Histopathological findings:
no effects observed
Description (incidence and severity):
Microscopic examination of the reproductive organs from the untreated control and 1,400 ppm parental animals revealed no evidence of treatment-related effects.
Neuropathologic examination of tissues from the sibling males that were ataxic revealed no morphologic abnormalities.

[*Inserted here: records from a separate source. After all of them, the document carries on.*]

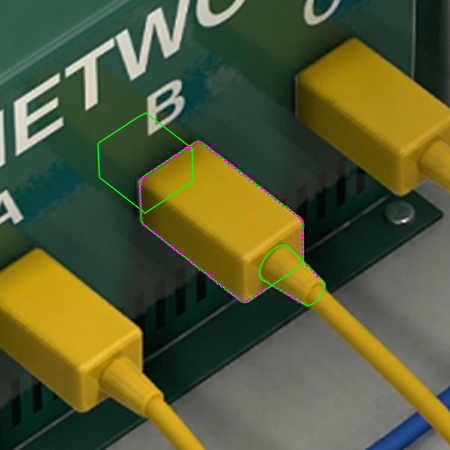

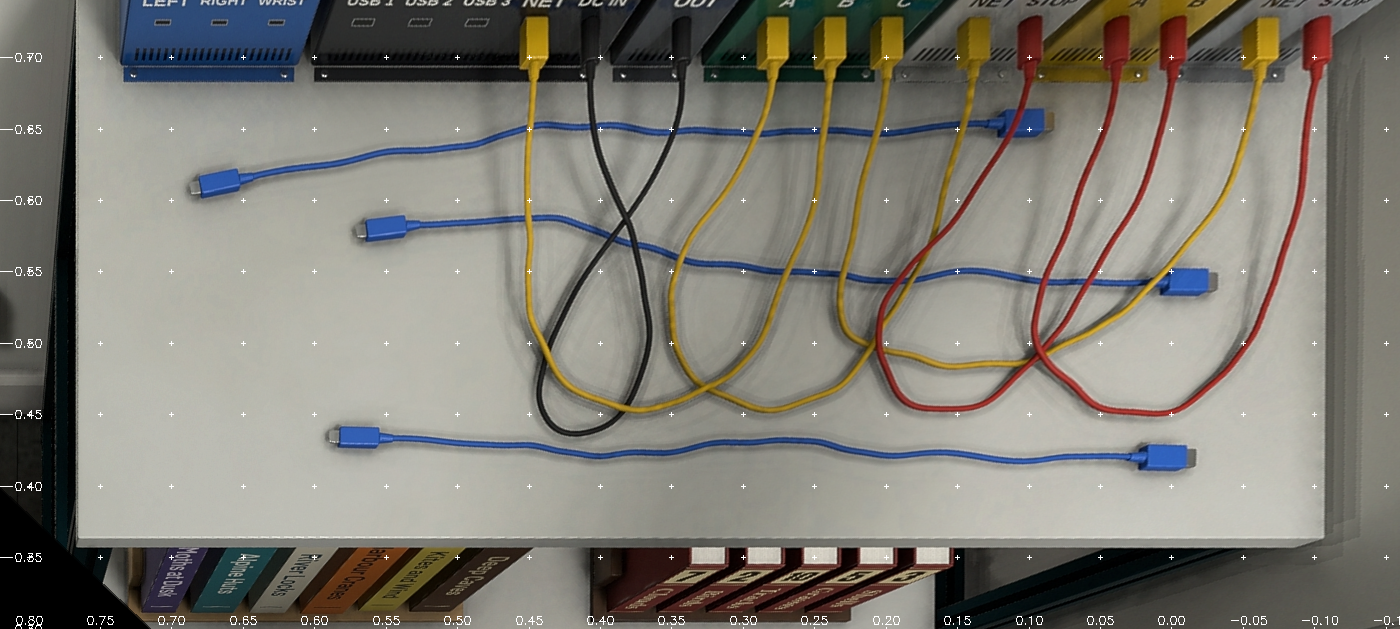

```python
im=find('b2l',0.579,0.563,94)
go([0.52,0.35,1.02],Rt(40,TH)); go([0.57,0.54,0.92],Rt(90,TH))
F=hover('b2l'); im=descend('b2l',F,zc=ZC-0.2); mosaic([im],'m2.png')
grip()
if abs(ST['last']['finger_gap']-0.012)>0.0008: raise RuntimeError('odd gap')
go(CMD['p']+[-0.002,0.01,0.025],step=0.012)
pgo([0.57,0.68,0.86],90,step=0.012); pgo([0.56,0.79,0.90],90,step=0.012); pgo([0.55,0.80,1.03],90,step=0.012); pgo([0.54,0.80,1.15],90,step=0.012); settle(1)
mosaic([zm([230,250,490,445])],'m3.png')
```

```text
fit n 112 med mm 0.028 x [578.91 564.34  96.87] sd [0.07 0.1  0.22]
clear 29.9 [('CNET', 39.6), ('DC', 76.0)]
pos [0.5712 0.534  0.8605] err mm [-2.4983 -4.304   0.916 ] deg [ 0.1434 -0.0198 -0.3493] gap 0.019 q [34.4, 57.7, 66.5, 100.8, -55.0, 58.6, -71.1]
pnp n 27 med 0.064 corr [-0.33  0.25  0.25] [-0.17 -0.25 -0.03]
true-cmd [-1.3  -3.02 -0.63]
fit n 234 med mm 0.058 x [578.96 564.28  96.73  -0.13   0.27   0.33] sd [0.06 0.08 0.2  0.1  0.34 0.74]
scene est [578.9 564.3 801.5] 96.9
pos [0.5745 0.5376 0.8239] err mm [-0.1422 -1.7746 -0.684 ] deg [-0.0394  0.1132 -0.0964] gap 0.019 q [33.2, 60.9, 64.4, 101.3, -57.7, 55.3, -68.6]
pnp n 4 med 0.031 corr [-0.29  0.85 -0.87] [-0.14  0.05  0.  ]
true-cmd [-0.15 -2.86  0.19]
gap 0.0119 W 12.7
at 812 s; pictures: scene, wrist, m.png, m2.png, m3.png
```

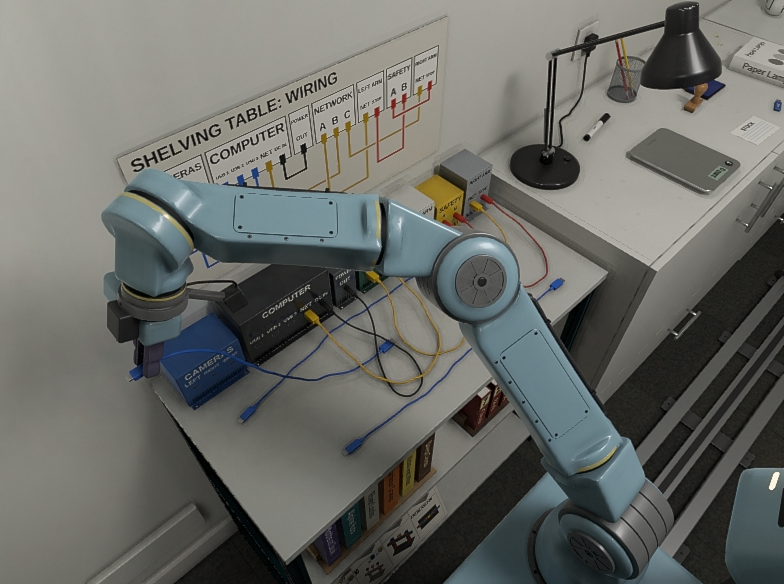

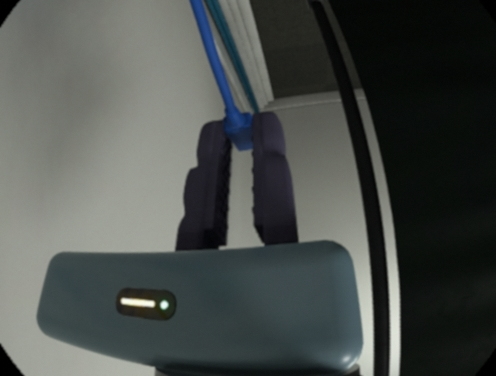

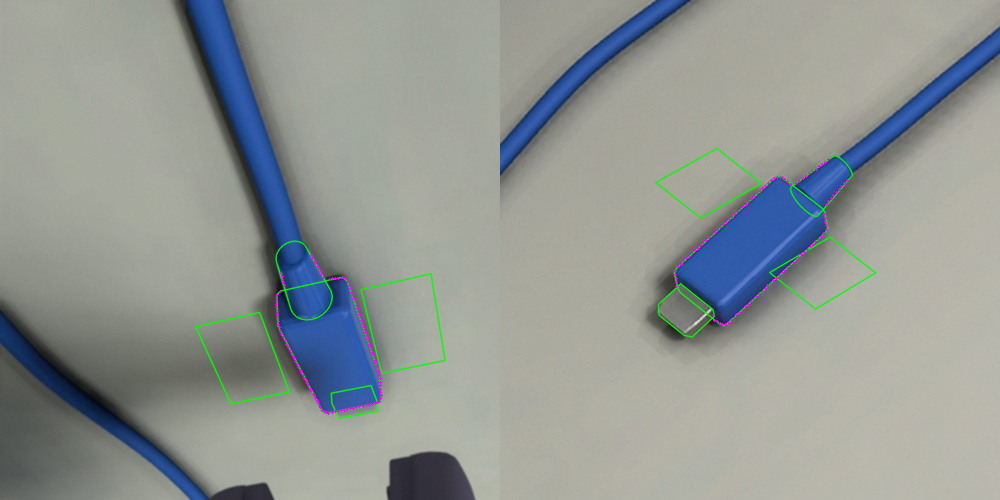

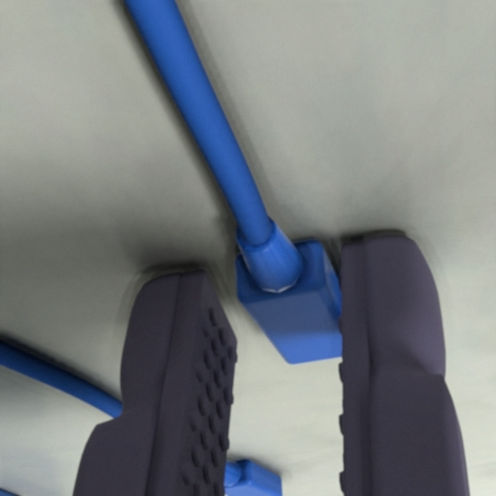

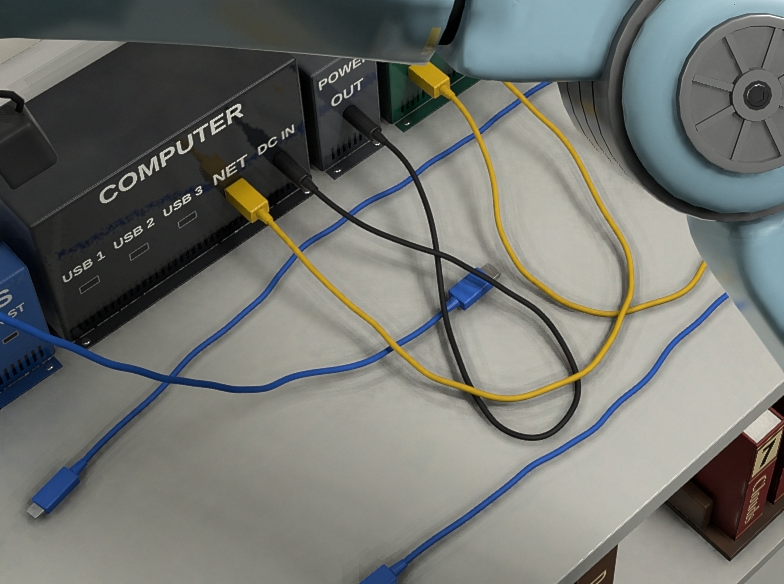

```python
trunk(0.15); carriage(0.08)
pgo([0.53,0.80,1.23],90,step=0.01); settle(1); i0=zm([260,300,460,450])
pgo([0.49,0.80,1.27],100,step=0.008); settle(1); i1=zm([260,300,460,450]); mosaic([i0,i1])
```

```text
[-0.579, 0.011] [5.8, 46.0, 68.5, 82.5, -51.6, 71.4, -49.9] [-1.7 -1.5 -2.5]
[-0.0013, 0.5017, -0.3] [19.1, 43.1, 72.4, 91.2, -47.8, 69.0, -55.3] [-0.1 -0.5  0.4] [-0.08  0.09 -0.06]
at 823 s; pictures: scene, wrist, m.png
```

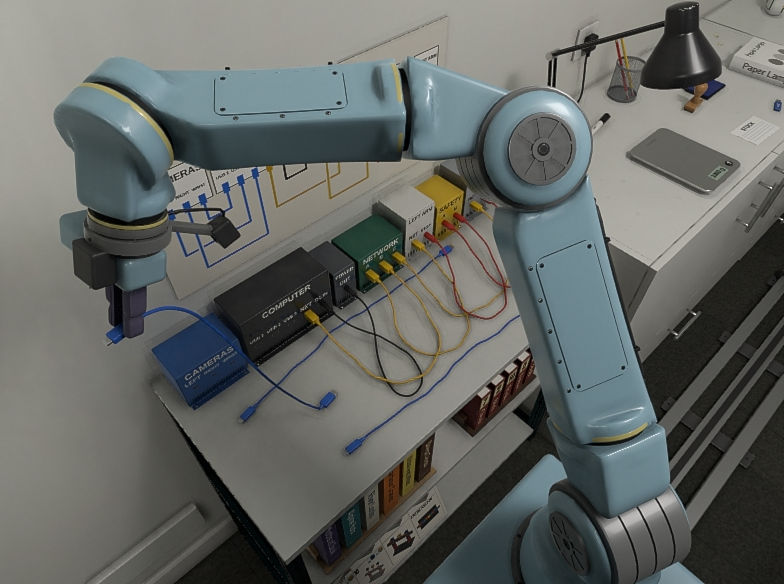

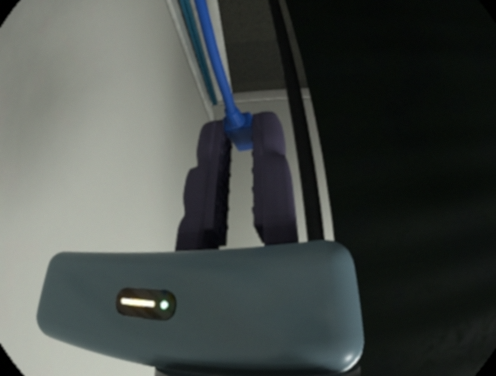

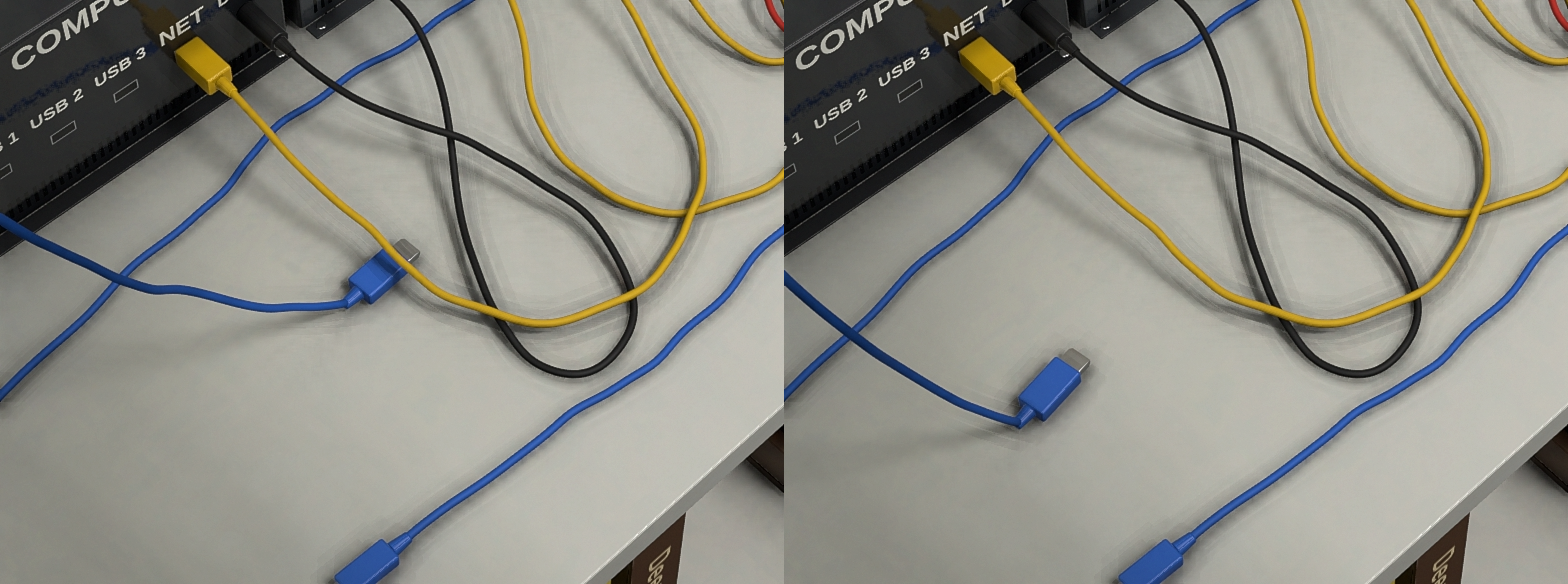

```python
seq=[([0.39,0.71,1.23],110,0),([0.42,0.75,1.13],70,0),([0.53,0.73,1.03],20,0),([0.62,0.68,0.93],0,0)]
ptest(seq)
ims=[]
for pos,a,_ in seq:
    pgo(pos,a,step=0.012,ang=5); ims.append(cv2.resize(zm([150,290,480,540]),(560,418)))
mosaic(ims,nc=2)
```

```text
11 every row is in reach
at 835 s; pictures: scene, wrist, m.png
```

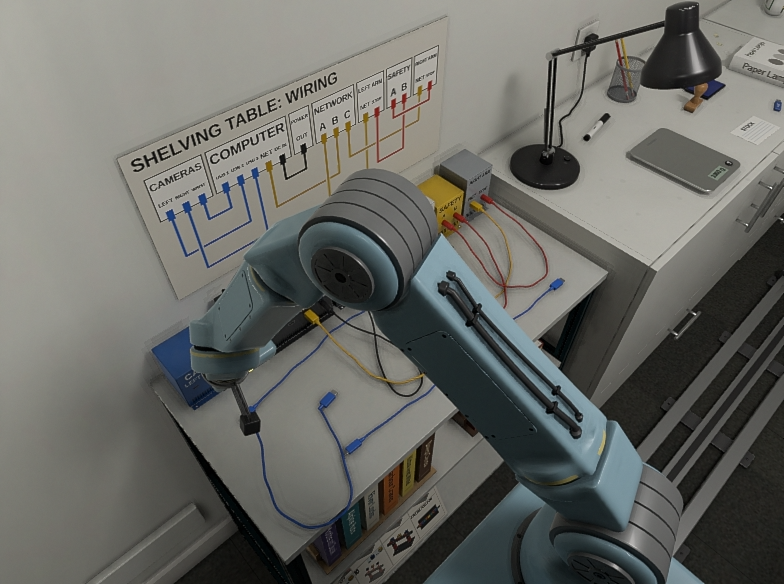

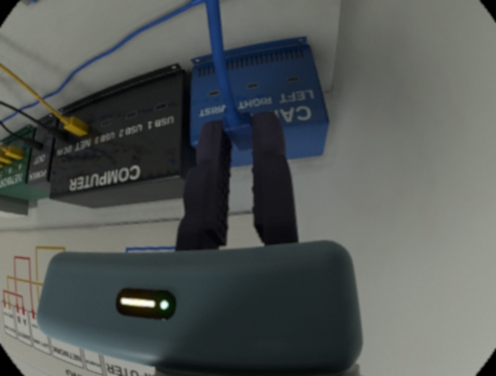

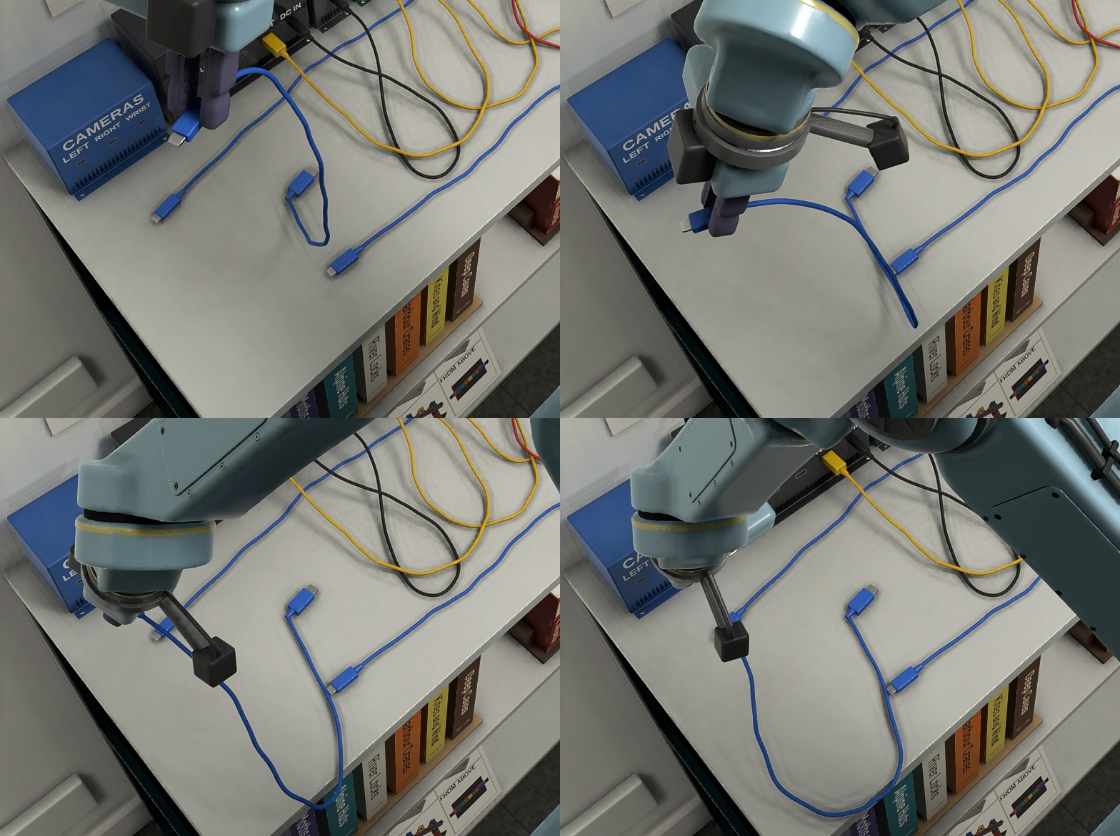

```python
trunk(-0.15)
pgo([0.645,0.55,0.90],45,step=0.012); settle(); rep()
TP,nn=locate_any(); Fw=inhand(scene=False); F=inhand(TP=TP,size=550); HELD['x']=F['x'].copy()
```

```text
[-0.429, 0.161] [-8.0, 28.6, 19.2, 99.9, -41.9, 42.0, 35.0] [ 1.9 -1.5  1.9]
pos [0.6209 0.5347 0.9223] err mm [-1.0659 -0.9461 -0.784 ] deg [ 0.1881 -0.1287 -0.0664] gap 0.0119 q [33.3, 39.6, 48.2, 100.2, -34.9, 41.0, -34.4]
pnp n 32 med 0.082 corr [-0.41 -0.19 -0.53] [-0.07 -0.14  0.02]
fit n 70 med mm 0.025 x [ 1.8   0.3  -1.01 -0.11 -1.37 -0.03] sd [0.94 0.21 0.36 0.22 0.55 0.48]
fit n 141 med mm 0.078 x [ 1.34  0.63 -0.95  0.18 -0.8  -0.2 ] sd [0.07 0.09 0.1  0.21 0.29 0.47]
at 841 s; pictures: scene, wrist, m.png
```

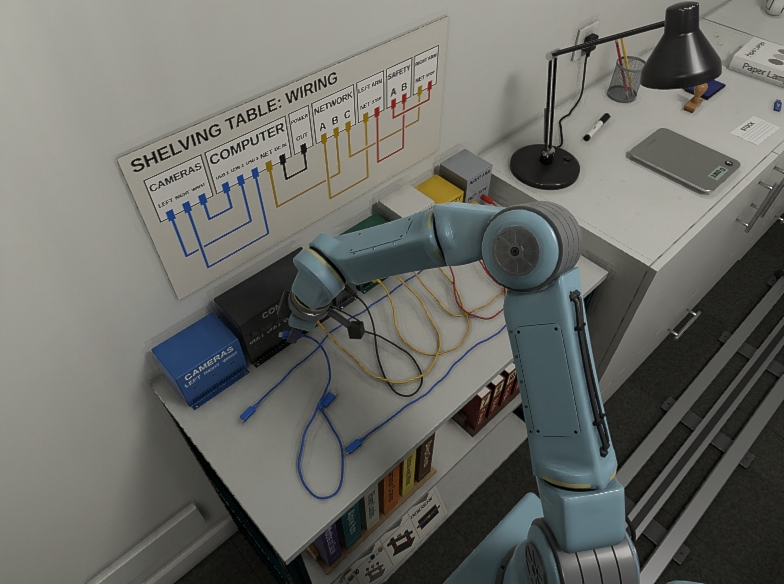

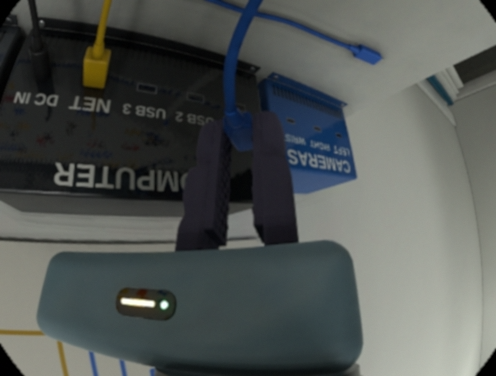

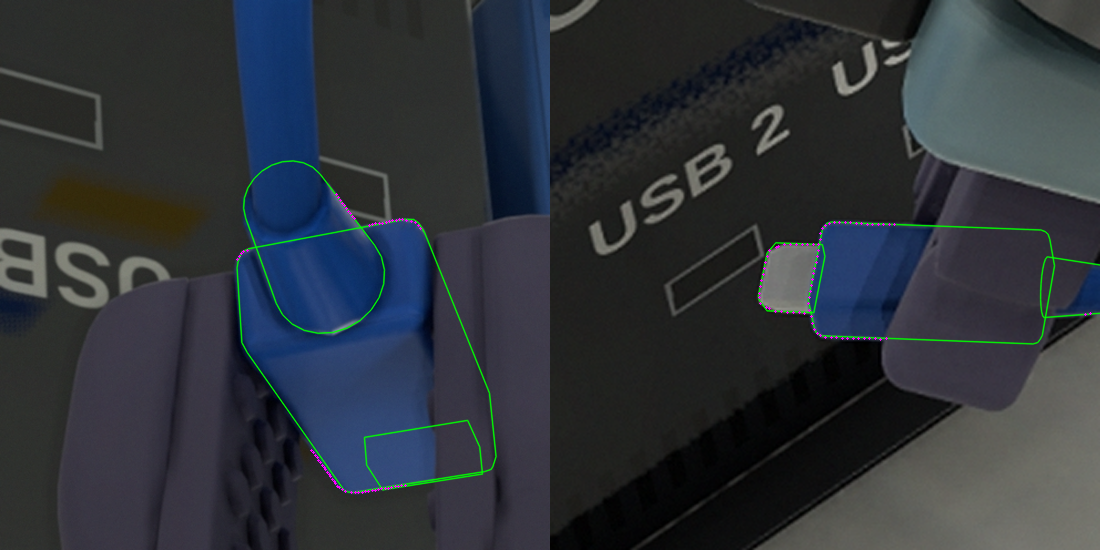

Developmental neurotoxicity (F2)

Behaviour (functional findings):
not examined

Developmental immunotoxicity (F2)

Developmental immunotoxicity:
not examined

Effect levels (F2)

Dose descriptor:
NOAEC
Generation:
F2
Effect level:
500 ppm
Based on:
test mat.
Sex:
male/female
Basis for effect level:
clinical signs
mortality
body weight and weight gain

Target system / organ toxicity (F2)

Critical effects observed:
no

Overall reproductive toxicity

Reproductive effects observed:
yes
Lowest effective dose / conc.:
1 400 ppm
Treatment related:
yes
Relation to other toxic effects:
reproductive effects as a secondary non-specific consequence of other toxic effects

Applicant's summary and conclusion

Conclusions:
In conclusion, inhalation exposure to 1,000 ppm cyclohexanone through one generation and exposure to 250 or 500 ppm cyclohexanone through two consecutive generations did not adversely affect the growth, development, and reproductive performance of rats.
Inhalation exposure of the CD rat (progeny from parental animals exposed to 1,000 ppm) to 1,400 cyclohexanone through one generation resulted in exposure-related effects such as male body weight depressions, reduced male fertility, reduced progeny survival, and progeny body weight depressions.
In a follow-up study, the effects on the male fertility were investigated in a reproductive recovery study and reversibility could be demonstrated.
Executive summary:

A reproduction study was conducted to ascertain the potential effects of inhalation exposure to cyclohexanone vapor upon reproductive performance, growth, and development of 2 consecutive generations of CD Sprague-Dawley albino rats. Groups of 30 males/30 females were exposed to either 0, 250, 500, or 1,000 ppm during the first (FO) generation. Thirty males/30 females were selected from the Fla litters of each group to continue on test as second (F1) generation animals. The F1 generation animals were exposed to 0, 250, 500, or 1,400 ppm cyclohexanone. Assessments for potential neurotoxicologic/neuropathologic effects were conducted pre-weaning and post-weaning in each Fla-litter.

 

The daily time-weighted average concentrations during the FO generation were 0, 253.2, 499.2 and 1,008.9 ppm and during the F1 generation the daily time-weighted average concentrations were 0, 249.8, 496.9, and 1,387.2 ppm of cyclohexanone. Inhalation exposure to 1,0000 ppm cyclohexanone through one generation and exposure to 250 or 500 ppm cyclohexanone through two consecutive generations did not adversely affect the growth, development, and reproductive performance of the CD Sprague-Dawley derived albino rats. Evaluation for behavioral/neurotoxicologic development of selected Fla progeny revealed no consistent differences between treated groups and the control group. Inhalation exposure of the CD rat (progeny from parental animals exposed to 1,000 ppm) to 1,400 cyclohexanone through one generation resulted in exposure-related pharmacotoxic reactions, male body weight depressions, reduced male fertility, reduced progeny survival, and progeny body weight depressions.